The 385th Guards Odesskaya Red Banner Order of Bogdan Khmelnitsky Artillery Brigade (Military Unit Number 32755) (Russian: 385-я гвардейская артиллерийская бригада) is an artillery formation of the Russian Ground Forces. It traces its history to the establishment of the 44th Guards Cannon Artillery Brigade (Russian: 44-я гвардейская пушечная артиллерийская бригада) on 20 May 1944, during World War II.

==History==
From 24 May 1944 to 5 September 1944 it fought as part of the 5th Shock Army of the 3rd Ukrainian Front; it was then withdrawn into the Reserve of the Supreme High Command on 6 September 1944; and then from 30 October 1944 to 9 May 1945 it fought again with the 5th Shock Army, but by this time the 5th Shock Army was under the command of the 1st Belorussian Front.

A VGK order of 19 April 1944 gave it the honorific name "Odessa."

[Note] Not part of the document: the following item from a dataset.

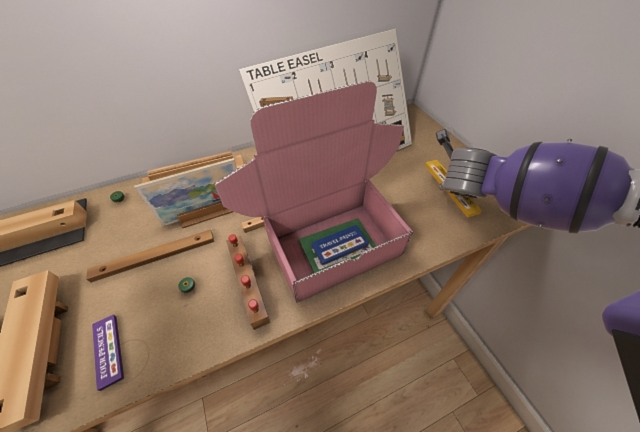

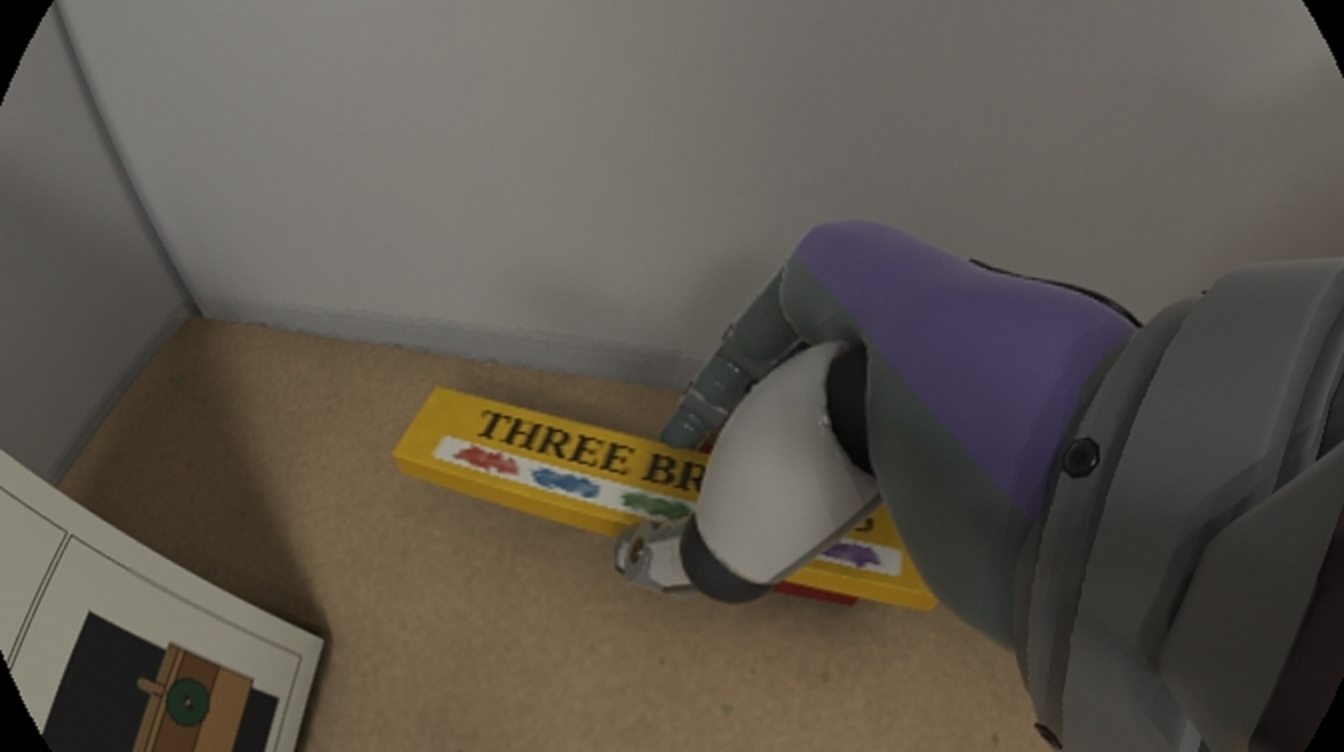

It is located at Totskoye, Orenburg Oblast, in the Central Military District, currently part of the 2nd Guards Combined Arms Army.

From 1945 to 1992, the brigade was part of the 3rd Shock Army, which became the 3rd Red Banner Combined Arms Army in 1954.

The brigade in its present form was established in August 1981 from the previous 98th Guards Cannon Artillery Regiment. It returned from Planken in East Germany to Totskoye in 1993.

The brigade is now fighting as part of the Russian invasion of Ukraine, as part of the group of forces deployed from the Central Military District.